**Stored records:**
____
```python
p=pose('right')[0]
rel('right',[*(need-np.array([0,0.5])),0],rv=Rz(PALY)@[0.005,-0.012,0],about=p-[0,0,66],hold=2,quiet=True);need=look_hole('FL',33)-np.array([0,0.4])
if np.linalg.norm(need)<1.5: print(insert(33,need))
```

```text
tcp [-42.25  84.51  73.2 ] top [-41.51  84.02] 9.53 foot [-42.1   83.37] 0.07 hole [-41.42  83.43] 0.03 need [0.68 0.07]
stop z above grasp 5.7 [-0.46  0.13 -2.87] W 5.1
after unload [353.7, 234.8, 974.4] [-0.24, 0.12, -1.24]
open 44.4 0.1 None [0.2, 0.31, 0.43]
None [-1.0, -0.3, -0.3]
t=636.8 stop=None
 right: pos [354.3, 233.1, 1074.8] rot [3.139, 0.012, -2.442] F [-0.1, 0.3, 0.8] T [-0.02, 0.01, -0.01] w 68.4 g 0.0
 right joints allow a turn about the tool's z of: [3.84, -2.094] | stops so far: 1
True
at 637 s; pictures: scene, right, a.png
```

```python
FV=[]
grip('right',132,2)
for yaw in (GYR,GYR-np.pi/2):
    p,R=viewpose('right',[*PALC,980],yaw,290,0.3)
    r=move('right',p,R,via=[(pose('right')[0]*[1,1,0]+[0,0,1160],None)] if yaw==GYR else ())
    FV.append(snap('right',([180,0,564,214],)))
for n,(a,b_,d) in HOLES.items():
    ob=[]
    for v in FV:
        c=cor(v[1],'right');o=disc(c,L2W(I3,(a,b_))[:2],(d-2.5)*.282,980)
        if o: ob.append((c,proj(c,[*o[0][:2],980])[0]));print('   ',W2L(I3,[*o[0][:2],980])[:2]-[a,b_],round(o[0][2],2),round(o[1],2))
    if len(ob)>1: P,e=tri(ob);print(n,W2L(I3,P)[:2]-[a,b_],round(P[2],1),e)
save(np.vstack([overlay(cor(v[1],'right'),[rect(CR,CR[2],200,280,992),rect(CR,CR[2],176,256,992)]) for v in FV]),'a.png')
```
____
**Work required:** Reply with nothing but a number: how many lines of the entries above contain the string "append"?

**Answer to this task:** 2